Do elenco das principais dúvidas referidas na página da Direção dos Serviços de Saúde dedicada à amamentação constam outros pontos, como a relação entre a dimensão dos seios ou o formato dos mamilos e a produção de leite, o período imediatamente subsequente ao parto, os métodos para evitar dores e a postura correta para proceder ao aleitamento. Além disso, diz ainda ao PLATAFORMA a coordenadora do programa de amamentação nos Centros de Saúde, Beatrice Wong, as mães levantam outras questões, como os cuidados a ter com a sua própria alimentação ou os medicamentos que podem ingerir.
Entre os principais serviços de apoio à população no que toca à amamentação, contam-se uma página na Internet — e respetiva aplicação no telemóvel — em chinês, cuja tradução para português está a ser terminada, além de grupos de partilha de mães que organizam sessões nos diferentes centros de saúde.
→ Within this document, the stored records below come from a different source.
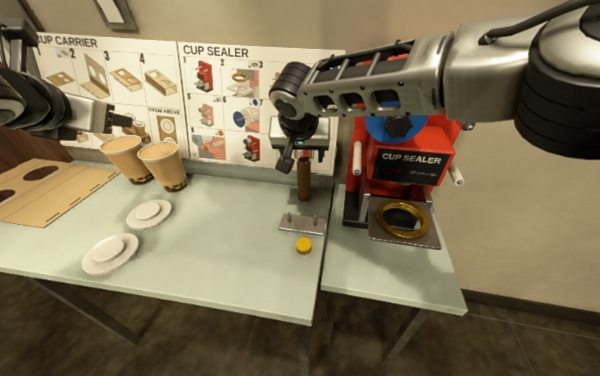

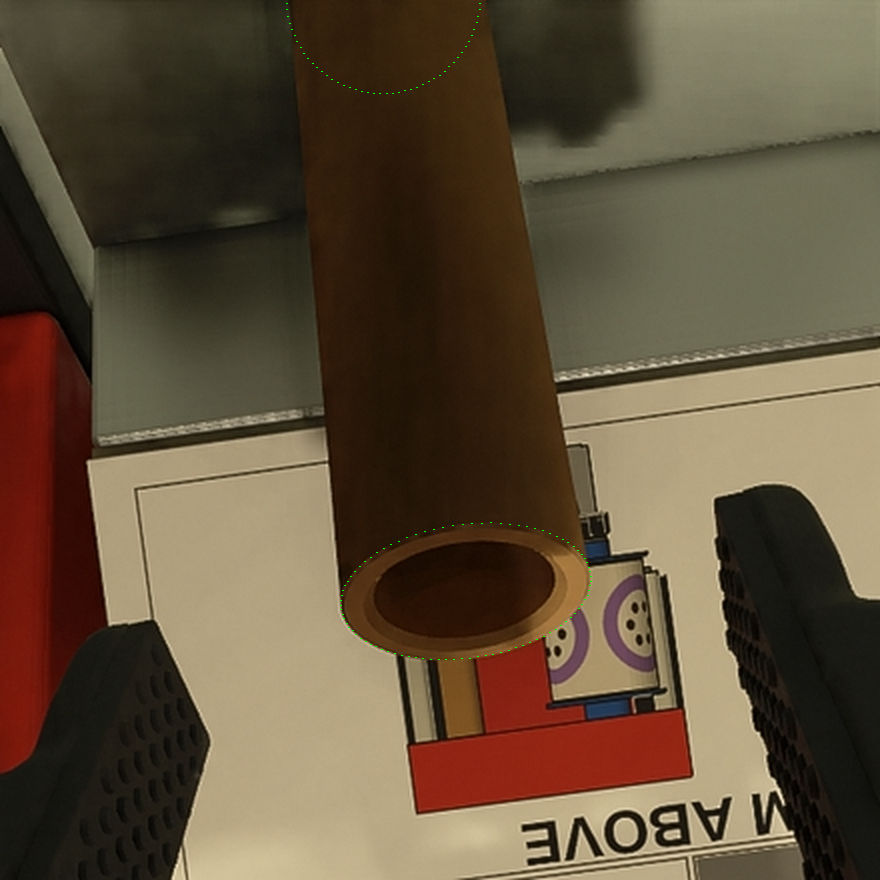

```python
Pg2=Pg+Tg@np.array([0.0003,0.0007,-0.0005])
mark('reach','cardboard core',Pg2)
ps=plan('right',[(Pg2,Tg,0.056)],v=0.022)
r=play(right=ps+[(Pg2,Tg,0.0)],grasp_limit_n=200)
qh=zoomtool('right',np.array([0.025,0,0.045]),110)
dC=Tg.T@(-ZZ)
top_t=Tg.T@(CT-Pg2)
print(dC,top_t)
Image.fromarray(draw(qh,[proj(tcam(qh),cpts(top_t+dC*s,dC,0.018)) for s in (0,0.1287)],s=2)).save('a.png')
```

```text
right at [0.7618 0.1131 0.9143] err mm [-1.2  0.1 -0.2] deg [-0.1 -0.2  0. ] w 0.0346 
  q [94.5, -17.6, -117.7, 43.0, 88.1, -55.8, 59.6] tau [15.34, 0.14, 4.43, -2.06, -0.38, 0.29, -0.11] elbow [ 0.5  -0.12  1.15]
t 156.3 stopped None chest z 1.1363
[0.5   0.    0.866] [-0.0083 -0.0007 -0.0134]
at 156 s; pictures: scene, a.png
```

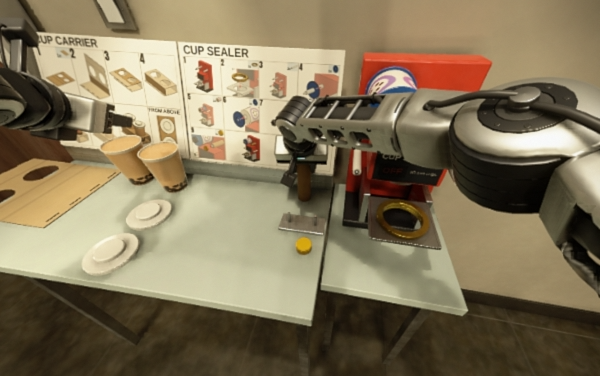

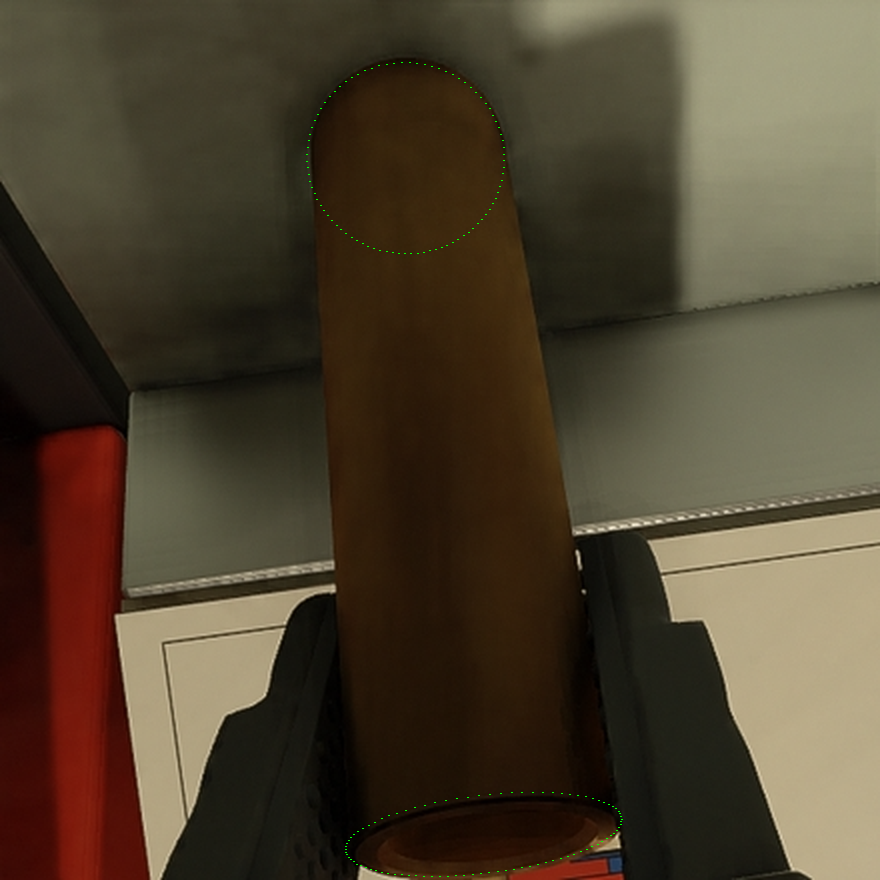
No caso dos não falantes de chinês, apenas podem deslocar-se ao centro de saúde do Fai Chi Kei, onde opera um grupo de partilha, que inclui enfermeiros que se expressam em inglês ou português.
A linha telefónica de apoio, acessível durante 24 horas, por enquanto, é apenas em cantonês. Sobre se há não falantes de chinês a ligar para esse serviço, a coordenadora afirma que, dada a língua de comunicação, “não há, por isso, registo de muitas estrangeiras”. Porém, “se depois da avaliação surgir a necessidade”, Beatrice Wong declara que há a possibilidade de estender a linha de apoio a outras línguas.
Note-se que, desde 2013, está disponível um serviço de tradução para os doentes do Hospital Conde São Januário, acessível através do telefone, e que pode ser solicitado por pacientes dos serviços de urgência e internamento, consultas externas, gabinetes de utentes e serviços de apoio social. Esse serviço abrange 19 línguas, incluindo português, espanhol, malaio, tagalog, bahasa indonésio, vietnamita, japonês, coreano, francês e coreano.